Posted: 1/19/22 at 9:34am

2 hours??? Holy crap! Every time I learn something new about this production it makes me equally more excited and more perplexed. I have a love-hate relationship with this play, so I'm VERY curious to see how it plays cut down to 2 only hours. That's a full 1h45m shorter than the most recent Broadway production. 

Tom-497
#7Has anyone seen “Long Day’s Journey into Night” with Elizabeth Marvel et al.?
Posted: 1/20/22 at 12:44am

SPOILERS THROUGHOUT

 

 

I saw this evening's performance (second preview, I think). Even apart from the normal weaknesses of an early preview, I found it quite bad.

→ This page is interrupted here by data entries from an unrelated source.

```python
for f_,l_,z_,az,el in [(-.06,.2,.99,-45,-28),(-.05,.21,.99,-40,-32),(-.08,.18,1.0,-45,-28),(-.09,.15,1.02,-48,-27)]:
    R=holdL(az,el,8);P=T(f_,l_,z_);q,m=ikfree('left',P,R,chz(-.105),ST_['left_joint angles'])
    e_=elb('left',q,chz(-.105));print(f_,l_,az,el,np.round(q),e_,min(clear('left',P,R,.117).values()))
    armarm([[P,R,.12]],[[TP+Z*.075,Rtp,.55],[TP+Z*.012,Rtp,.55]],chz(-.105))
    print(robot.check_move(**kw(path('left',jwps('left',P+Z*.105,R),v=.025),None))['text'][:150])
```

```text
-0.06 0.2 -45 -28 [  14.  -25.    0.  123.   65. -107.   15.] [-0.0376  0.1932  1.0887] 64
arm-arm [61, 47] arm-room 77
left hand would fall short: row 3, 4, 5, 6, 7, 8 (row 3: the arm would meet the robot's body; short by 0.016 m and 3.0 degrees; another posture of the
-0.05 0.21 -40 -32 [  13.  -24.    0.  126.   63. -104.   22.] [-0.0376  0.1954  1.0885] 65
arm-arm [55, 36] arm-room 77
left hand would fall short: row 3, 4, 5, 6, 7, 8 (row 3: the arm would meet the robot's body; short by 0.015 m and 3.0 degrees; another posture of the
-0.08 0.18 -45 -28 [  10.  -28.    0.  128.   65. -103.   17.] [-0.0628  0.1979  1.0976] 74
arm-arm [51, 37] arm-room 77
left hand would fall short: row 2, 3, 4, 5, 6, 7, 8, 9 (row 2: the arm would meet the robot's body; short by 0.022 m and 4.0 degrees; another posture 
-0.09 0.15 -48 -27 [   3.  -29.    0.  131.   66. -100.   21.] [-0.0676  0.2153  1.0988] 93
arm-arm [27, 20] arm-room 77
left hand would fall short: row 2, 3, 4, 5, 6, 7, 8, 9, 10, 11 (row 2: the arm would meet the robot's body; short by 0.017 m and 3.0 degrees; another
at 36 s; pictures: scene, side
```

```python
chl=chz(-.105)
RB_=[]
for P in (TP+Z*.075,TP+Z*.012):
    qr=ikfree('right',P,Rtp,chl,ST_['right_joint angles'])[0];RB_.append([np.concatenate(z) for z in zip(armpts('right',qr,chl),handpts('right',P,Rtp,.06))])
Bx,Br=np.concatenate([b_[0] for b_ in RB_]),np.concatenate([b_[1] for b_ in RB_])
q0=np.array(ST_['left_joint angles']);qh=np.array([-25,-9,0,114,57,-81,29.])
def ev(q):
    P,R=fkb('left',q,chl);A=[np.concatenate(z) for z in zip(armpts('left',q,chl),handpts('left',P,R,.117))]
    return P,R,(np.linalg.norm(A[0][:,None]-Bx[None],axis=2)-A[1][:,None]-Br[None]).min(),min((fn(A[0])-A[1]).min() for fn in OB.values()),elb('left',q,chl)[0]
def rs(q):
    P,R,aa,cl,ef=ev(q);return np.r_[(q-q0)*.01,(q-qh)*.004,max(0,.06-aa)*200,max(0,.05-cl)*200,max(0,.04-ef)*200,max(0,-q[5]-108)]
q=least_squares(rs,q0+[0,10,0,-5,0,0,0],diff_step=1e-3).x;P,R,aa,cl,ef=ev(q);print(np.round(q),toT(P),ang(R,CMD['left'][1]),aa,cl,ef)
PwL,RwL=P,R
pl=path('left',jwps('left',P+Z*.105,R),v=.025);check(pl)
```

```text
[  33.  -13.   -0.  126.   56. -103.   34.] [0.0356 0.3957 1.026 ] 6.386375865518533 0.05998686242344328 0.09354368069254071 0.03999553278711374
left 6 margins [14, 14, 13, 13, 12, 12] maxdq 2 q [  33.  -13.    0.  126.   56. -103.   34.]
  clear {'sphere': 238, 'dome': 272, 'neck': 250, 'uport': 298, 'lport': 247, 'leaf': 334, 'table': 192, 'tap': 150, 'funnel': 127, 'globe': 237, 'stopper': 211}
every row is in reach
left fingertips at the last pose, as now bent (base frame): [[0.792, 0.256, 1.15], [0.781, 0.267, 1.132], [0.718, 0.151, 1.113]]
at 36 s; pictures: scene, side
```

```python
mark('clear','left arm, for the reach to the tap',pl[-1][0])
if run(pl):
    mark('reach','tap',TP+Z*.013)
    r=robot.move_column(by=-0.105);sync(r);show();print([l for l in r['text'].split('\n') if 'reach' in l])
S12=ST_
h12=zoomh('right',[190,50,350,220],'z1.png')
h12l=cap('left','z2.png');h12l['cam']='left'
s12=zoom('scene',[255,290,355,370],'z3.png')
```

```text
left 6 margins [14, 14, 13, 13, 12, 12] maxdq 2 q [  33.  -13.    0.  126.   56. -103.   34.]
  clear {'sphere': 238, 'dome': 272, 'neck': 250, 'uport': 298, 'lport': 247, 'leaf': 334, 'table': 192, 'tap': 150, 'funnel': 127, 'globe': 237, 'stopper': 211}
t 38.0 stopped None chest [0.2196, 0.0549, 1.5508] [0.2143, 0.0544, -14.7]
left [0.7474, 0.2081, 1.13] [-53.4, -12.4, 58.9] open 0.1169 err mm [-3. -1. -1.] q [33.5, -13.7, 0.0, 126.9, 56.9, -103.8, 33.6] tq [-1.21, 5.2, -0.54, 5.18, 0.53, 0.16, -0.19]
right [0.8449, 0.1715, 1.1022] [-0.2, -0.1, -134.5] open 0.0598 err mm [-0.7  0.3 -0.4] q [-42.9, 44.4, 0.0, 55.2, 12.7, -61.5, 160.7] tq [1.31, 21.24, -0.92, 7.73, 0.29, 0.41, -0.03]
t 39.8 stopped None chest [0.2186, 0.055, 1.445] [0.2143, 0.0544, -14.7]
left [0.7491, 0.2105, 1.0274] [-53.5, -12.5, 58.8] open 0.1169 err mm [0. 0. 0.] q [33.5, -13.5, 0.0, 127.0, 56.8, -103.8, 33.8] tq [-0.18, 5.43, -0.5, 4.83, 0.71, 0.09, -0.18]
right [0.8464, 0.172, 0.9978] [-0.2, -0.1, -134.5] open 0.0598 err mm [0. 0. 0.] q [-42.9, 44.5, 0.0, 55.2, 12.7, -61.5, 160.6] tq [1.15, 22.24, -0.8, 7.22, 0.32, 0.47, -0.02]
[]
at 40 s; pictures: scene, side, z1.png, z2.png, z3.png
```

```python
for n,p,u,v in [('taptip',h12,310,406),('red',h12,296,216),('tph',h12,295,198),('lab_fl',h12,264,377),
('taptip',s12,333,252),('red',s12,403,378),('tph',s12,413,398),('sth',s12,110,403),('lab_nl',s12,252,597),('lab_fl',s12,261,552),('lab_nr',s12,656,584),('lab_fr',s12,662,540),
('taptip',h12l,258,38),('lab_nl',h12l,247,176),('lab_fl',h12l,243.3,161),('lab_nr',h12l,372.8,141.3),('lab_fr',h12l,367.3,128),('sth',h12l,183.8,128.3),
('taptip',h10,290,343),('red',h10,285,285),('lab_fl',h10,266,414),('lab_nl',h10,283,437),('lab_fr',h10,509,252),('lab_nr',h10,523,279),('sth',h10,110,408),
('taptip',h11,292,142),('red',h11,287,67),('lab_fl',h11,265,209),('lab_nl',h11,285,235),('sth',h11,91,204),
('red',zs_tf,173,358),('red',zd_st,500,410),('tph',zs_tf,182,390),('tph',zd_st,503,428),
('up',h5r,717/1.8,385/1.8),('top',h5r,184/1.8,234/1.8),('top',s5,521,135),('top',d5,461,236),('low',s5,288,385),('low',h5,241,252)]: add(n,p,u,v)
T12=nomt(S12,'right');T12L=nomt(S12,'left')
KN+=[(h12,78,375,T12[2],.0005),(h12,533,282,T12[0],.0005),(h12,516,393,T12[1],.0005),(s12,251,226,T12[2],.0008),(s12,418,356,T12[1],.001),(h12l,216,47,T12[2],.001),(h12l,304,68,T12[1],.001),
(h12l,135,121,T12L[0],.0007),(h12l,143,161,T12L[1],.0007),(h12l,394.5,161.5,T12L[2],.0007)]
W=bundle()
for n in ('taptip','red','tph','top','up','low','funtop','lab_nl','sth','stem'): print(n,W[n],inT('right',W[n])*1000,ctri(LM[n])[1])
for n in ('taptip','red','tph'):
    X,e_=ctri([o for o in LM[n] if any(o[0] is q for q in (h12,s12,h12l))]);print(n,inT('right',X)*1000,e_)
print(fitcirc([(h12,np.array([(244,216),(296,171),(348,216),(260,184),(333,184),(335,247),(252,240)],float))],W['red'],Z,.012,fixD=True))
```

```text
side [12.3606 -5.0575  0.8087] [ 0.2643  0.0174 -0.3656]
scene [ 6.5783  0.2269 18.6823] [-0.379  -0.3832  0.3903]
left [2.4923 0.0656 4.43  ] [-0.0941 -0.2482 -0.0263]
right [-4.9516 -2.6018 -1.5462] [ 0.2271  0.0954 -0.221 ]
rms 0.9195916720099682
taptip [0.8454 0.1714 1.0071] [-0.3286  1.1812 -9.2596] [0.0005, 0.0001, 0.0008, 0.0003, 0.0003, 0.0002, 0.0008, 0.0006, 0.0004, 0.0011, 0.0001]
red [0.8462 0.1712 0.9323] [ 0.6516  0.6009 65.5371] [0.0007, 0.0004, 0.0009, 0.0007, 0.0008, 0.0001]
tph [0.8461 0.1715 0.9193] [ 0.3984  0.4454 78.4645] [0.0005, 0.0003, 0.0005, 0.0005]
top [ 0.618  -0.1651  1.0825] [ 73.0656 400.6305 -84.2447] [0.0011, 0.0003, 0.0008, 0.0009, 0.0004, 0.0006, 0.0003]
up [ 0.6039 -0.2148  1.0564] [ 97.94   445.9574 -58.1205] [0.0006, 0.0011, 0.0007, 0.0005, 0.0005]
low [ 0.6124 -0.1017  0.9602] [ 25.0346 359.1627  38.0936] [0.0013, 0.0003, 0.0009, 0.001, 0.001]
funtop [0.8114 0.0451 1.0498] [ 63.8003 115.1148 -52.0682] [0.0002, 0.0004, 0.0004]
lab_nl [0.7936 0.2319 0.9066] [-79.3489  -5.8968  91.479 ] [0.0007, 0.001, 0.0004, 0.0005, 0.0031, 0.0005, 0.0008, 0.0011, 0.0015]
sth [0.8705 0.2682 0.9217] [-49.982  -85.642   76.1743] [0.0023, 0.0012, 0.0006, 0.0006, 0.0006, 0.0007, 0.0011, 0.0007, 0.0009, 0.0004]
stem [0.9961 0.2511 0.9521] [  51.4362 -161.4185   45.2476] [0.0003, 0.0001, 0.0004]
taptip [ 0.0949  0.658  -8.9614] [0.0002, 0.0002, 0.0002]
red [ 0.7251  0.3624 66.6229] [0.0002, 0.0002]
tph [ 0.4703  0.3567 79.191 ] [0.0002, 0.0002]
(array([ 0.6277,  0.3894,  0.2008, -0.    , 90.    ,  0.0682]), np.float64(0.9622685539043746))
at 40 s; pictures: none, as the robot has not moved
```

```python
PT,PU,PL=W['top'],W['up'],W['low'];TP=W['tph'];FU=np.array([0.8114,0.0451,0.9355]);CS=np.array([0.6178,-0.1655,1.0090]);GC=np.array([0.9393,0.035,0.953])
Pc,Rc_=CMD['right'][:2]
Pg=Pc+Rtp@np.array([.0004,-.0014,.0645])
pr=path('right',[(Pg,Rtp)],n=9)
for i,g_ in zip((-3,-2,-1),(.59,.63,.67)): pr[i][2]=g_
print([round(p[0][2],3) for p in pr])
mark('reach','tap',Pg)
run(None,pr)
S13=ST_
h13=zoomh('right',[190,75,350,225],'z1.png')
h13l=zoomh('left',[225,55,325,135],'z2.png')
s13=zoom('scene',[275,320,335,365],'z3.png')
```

The update to August 2020 is extremely unconvincing. The jump forward more than 100 years from the original setting leads to such absurdities as a 21st-century New Yorker going on about visiting a whorehouse where one of the prostitutes plays piano in the parlor. Similarly (if my math is right), in this production Mary Tyrone would have been born in the mid to late 1960s, and yet she notes how -- in what would have been the late 1970s or early 1980s -- actors were rather poorly thought of in society. In fact, Mary's whole deeply Catholic character, nostalgic for a more innocent, spiritual girlhood in a convent, becomes nonsensical in this new context.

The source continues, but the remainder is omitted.